The magnitude of a vector refers to its length or size, which is a non-negative scalar. When dealing with cross products, the magnitude of the resultant vector can be calculated using:\[| \mathbf{u} \times \mathbf{v} | = |\mathbf{u}| |\mathbf{v}| \sin(\theta)\]where \( \theta \) is the angle between vectors \( \mathbf{u} \) and \( \mathbf{v} \). In three-dimensional space with unit vectors, the magnitude simplifies. For example, the magnitude of unit vectors \( \mathbf{i}, \mathbf{j}, \mathbf{k} \) is 1. Thus:

• \(|\mathbf{u} \times \mathbf{v}| = |\mathbf{j}| = 1\)
• \(|\mathbf{v} \times \mathbf{u}| = |-\mathbf{j}| = 1\)

These magnitudes indicate that, despite the different directions of the resulting vectors, the magnitude remains the same. This property is consistent because the angle \( \theta \) is 90 degrees, making \( \sin(\theta) = 1 \).

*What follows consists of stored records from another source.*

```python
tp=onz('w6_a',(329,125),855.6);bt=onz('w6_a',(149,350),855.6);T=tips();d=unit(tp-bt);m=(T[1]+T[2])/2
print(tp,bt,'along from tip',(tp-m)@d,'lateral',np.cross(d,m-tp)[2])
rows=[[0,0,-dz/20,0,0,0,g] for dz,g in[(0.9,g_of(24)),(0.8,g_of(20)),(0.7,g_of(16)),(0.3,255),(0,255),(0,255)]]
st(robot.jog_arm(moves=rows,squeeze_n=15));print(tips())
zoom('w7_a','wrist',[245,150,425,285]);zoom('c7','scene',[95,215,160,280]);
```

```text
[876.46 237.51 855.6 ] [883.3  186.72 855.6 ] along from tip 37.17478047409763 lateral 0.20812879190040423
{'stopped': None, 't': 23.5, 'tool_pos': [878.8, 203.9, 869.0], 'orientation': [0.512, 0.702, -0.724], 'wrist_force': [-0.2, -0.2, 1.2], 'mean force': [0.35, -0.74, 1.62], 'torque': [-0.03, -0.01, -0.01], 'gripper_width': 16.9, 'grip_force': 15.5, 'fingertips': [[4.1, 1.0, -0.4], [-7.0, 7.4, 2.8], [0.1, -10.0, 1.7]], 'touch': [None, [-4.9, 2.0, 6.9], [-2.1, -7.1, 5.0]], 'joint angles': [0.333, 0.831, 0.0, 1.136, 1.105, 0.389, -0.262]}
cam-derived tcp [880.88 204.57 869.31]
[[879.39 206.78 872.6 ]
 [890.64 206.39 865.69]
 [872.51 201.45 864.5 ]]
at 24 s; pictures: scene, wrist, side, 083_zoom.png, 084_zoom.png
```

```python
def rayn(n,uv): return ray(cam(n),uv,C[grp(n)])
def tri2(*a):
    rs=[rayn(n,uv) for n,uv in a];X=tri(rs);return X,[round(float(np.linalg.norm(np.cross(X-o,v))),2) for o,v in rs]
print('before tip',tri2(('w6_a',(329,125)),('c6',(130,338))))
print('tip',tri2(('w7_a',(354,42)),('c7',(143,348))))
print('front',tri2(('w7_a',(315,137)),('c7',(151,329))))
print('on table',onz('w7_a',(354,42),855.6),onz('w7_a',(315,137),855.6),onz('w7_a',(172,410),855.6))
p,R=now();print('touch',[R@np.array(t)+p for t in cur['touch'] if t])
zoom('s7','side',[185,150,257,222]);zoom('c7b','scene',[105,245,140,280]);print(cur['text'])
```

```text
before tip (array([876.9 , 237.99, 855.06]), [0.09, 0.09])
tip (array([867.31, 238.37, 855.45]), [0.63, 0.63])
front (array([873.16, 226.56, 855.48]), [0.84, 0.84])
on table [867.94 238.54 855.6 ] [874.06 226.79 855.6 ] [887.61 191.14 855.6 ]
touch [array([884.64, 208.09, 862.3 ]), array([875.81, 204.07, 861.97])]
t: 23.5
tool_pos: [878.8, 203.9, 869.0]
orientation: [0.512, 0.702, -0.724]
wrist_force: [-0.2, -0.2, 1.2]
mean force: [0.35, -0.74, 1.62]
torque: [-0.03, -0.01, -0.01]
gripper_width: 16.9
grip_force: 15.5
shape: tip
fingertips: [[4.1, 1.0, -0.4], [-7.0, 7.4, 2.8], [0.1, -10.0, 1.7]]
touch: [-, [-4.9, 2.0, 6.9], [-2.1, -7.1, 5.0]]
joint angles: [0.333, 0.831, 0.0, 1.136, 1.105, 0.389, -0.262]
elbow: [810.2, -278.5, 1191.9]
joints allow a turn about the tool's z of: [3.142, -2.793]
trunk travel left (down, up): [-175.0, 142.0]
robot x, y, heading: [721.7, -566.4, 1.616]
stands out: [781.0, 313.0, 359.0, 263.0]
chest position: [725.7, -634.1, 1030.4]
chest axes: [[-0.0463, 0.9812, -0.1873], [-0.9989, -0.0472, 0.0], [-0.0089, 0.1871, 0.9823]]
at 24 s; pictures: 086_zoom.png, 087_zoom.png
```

Direction is a key characteristic of vectors and is especially noteworthy in cross products. The cross product operation yields a vector that is orthogonal to the original vectors \( \mathbf{u} \) and \( \mathbf{v} \). The direction of this resultant vector depends on the right-hand rule, which we've covered previously.
In our specific example:

• \( \mathbf{u} \times \mathbf{v} = \mathbf{k} \times \mathbf{i} = \mathbf{j} \), so its direction is along the \( y \)-axis.
• \( \mathbf{v} \times \mathbf{u} = \mathbf{i} \times \mathbf{k} = -\mathbf{j} \), indicating an opposite direction along the \( y \)-axis.

Understanding vector direction in cross products is vital for visualizing the spatial relationships between vectors, reinforcing the concept of multidimensional vector mathematics, where orientation matters as much as magnitude.